Reports of students being called into the Dean of Faculty’s office, Memo’s to student advisers, urging them to meet with their advisees to denounce “hostile street-language” and “menacing speech”, in addition to the need for a midnight proof-read of a recent issue of the Record to protect it from further repercussions, are widely perceived as ways of intimidation and signs of an institutional tour de force to streamline the college.

Jen Parnell, who’s comment was found to be most damaging by the College’s lawyer, was called into the Dean of faculty’s office to discuss the possible consequences of her comment. “I was told that my statement was found prosecutable and felonious by the college lawyer and if the ‘Narc’ would feel offended, he could press charges. I had been in contact with my lawyer, who told me that since there is no clear and present danger to specifically named person, there is no liability. Andrzej insisted that that wasn’t true and that I had to watch what I say.” Denouncing rumors around campus, Andrzej Bloch made it clear to he Record, that “Jen’s comments were never and will not be a reason to expel her from school.”

Phone calls to the Civil Liberties Union, as well as attorney Mike Hiestand, legal consultant for the Student Press Association, also point towards the absence of liability in Jen Parnell’s specific case. Mike Hiestand: “even if the ‘Narc’ would make himself known and claim to be offended, that is his problem, not the student’s. There is no liability here.” This stands in strong contrast to the college’s legal council, that, according to the September 18 memo, said “these responses clearly signal that an unnamed person has cause to fear serious physical harm. This is intolerable as it is illegal.”

Since the school is a private institution, the 1st amendment, which prohibits censorship by government officials doesn’t apply. Actions to prevent certain material from being printed are therefore left to the discretion of the college. “Even so,” Hiestand continues,” Although actions against a student or the student paper would in this case not be illegal, it is still highly out of proportion.”

In an issue of the Record, printed in June of this year, last term’s editor William Parke-Sutherland was already voicing his concern about what he called efforts to censor the Antioch Record, calling it “a path down which I refuse to walk.”

Unclear

An interesting point of attention will also be the choice of sources that the interim board will turn to for information to base the new editorial policy upon. Levi B: “I don’t know the specifics yet, but I say we will look at Internal policy, the Honor Code, the Civil Liberties Code and advice from lawyers. The idea is that the board sets editorial policy to create a relationship of trust. It will not have hiring and firing power.”

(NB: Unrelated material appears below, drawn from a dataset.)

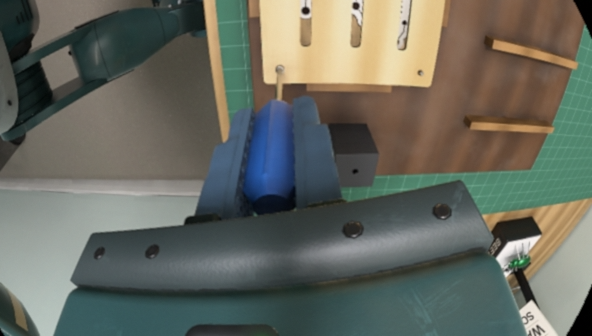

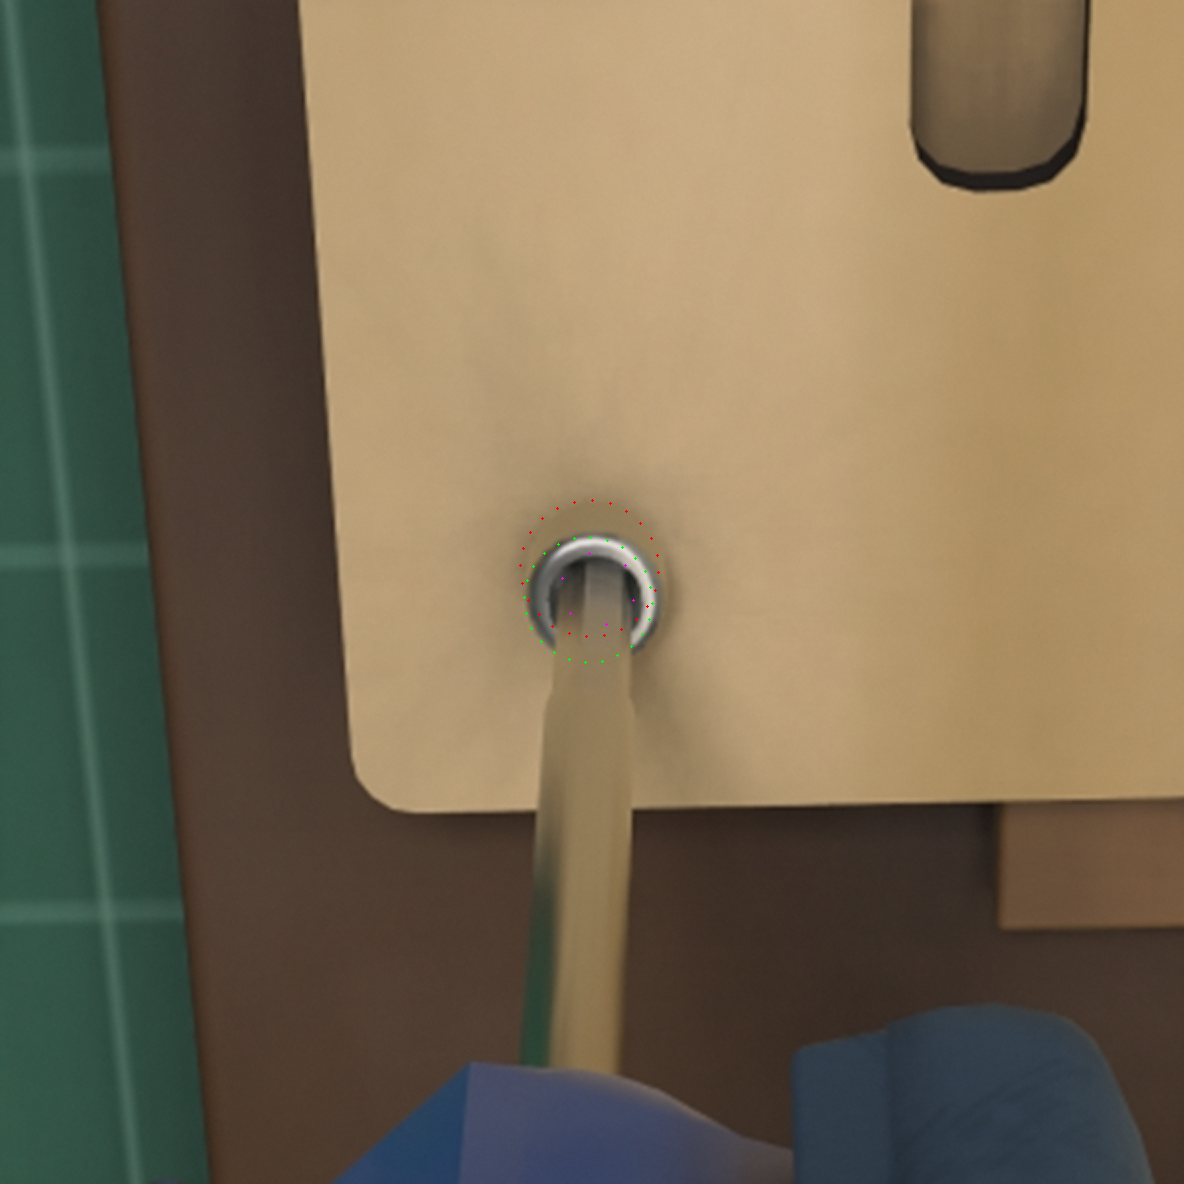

Although they both tabled the proposal for the interim board, when it comes down to the appointment and position of the permanent REB in the community, the Dean of faculty’s view seems to be different from that of the Community manager. In answer to the question what procedure will be followed to install the new permanent board, Levi B. says: “My understanding is that it goes thru Comcil and that a rewriting of the legislative code is necessary. That means there has to be a two third majority in two different terms before it can get installed.” Contrary to CG’s views, Dean of Faculty Andrzej Bloch says he does not see the need to write the new Permanent board into the College leg-code: “Actually, I see this as business for AdCil rather than Comcil. The suggestions for appointments should be made by AdCil, with final appointment by the president.” Community manager Levi B.: “The Record comes out of activity fees, not part of the annual operating budget. Appointments don’t represent the community ownership. “Installing the interim board for this semester only requires temporary suspension of the code, which can be done with a majority vote. Following regular procedure, the permanent board should have to go thru a tougher procedure in order for REB to be written into the Leg-code. Whether a proposal for the permanent board will be presented to ComCil or not will likely be the result of discussion between the Community manager, the Dean of Faculty and the office of the President. This and other issues, including whether REB will have hiring and firing power over The Records editors need to be resolved within the course of this term.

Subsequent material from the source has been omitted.